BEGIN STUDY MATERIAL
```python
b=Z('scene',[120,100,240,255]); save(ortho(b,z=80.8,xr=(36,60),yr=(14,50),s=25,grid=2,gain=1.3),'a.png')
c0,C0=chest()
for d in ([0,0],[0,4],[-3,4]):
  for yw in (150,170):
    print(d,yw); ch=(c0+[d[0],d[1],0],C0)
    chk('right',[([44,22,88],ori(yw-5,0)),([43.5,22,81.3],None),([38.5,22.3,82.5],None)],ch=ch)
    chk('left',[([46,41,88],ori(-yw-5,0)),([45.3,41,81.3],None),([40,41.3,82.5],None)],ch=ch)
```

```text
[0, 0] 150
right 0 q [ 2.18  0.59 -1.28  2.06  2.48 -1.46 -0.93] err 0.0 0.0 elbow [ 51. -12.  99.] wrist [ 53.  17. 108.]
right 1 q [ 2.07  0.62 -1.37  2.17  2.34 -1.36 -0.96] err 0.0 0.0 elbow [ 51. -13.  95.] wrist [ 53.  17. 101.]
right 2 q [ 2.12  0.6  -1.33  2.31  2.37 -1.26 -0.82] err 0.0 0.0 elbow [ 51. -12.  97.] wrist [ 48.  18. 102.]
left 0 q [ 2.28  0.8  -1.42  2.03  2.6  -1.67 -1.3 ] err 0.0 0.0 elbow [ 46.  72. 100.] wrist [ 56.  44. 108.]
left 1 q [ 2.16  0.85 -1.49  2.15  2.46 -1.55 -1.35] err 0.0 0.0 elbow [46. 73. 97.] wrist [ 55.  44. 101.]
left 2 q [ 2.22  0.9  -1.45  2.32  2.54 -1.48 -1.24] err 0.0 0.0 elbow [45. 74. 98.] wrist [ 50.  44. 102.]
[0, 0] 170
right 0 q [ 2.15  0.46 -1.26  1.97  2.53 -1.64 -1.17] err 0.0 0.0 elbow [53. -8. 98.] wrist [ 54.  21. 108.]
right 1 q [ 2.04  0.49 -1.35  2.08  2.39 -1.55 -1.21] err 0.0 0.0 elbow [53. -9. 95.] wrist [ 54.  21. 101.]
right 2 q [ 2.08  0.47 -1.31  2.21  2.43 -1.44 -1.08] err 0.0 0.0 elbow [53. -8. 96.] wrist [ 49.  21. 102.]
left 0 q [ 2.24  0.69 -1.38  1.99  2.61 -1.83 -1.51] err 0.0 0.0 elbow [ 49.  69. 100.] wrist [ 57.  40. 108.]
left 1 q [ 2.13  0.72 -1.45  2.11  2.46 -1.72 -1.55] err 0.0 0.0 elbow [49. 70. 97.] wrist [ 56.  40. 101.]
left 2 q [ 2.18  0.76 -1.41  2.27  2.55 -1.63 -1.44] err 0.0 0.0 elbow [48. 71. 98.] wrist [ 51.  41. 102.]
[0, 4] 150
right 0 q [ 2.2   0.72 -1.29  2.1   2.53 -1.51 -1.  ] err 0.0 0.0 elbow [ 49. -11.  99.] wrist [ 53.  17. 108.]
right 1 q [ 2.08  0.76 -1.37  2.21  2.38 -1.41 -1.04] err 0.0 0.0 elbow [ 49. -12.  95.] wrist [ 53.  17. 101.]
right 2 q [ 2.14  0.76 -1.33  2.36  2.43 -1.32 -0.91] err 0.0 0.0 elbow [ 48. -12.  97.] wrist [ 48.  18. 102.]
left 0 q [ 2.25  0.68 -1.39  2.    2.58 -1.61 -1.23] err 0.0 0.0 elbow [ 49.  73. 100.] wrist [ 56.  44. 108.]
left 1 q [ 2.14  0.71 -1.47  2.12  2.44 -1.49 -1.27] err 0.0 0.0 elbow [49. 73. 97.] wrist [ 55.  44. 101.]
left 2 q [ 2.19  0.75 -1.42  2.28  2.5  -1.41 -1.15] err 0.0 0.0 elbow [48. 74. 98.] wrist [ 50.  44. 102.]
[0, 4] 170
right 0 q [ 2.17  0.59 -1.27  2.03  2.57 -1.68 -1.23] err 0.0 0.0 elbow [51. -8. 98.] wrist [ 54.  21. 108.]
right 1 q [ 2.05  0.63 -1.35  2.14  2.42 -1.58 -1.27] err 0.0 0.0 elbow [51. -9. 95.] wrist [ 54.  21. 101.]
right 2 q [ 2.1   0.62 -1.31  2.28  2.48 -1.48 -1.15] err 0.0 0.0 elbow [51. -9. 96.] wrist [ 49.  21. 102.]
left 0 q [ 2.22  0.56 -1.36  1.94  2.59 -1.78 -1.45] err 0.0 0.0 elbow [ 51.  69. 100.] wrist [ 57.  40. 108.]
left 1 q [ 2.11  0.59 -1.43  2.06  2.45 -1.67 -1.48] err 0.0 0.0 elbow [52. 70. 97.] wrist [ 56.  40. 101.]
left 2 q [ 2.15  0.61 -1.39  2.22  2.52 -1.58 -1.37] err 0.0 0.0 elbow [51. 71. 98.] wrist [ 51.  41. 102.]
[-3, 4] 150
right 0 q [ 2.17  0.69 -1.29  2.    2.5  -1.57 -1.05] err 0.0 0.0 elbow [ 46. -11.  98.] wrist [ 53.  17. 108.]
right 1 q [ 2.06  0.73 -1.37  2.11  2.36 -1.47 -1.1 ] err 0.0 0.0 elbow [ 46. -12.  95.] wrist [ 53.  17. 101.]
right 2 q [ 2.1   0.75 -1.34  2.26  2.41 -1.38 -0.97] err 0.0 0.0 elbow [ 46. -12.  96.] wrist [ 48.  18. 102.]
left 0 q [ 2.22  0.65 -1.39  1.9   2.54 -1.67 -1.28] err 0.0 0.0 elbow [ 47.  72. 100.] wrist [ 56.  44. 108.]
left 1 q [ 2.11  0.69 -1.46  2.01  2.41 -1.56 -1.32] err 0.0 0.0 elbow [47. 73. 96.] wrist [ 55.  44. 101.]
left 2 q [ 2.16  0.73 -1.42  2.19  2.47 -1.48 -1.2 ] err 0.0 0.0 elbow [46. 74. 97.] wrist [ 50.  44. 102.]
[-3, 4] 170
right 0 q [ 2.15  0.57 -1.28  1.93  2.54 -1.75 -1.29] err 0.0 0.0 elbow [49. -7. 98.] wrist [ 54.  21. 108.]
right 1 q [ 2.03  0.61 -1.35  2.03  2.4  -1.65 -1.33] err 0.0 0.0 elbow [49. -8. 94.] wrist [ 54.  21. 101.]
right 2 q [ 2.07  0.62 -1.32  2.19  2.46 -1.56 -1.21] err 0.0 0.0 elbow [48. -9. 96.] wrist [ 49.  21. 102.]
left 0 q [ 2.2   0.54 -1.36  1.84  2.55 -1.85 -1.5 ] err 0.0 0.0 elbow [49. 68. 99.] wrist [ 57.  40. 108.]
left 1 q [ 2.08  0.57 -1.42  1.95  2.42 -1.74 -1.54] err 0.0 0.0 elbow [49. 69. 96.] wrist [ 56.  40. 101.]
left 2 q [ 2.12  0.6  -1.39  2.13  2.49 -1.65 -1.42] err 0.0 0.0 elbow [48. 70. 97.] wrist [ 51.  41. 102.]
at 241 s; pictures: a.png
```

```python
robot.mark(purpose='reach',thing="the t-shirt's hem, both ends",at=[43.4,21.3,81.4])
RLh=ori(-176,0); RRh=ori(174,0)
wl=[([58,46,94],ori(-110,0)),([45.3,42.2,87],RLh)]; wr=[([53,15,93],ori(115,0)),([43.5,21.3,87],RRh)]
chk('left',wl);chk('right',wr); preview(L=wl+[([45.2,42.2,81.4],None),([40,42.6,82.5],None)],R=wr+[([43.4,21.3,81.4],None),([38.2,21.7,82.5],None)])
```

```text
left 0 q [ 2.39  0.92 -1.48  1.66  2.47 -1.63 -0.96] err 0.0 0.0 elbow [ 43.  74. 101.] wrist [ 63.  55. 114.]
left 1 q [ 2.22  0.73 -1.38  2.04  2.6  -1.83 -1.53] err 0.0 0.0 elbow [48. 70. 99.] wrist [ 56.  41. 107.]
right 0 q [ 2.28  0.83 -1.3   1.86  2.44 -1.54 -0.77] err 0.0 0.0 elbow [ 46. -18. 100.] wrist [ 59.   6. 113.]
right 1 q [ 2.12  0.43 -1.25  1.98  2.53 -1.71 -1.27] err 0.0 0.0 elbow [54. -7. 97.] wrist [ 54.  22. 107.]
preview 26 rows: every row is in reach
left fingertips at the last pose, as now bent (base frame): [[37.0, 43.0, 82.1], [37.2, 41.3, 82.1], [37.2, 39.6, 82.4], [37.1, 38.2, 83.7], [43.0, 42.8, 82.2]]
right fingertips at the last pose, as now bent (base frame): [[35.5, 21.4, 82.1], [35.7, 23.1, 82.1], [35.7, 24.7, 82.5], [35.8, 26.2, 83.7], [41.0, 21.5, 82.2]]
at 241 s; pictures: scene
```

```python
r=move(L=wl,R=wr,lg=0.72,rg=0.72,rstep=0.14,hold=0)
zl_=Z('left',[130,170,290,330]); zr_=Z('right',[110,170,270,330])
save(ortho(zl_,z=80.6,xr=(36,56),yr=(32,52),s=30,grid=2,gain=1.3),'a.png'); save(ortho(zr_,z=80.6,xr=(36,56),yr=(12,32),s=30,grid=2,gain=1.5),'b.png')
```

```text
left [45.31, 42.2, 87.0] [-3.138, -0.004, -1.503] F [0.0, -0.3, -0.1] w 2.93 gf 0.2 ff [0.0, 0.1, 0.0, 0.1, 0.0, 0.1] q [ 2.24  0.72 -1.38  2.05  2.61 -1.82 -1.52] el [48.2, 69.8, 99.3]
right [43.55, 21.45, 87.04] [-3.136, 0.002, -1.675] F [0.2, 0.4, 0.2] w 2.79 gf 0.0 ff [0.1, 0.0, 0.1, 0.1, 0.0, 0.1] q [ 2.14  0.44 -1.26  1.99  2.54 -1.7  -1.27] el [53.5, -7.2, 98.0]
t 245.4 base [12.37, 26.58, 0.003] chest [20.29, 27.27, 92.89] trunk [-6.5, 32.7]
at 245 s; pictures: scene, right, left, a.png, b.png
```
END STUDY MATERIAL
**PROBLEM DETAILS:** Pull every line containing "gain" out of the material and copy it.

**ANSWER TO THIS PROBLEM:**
b=Z('scene',[120,100,240,255]); save(ortho(b,z=80.8,xr=(36,60),yr=(14,50),s=25,grid=2,gain=1.3),'a.png')
save(ortho(zl_,z=80.6,xr=(36,56),yr=(32,52),s=30,grid=2,gain=1.3),'a.png'); save(ortho(zr_,z=80.6,xr=(36,56),yr=(12,32),s=30,grid=2,gain=1.5),'b.png')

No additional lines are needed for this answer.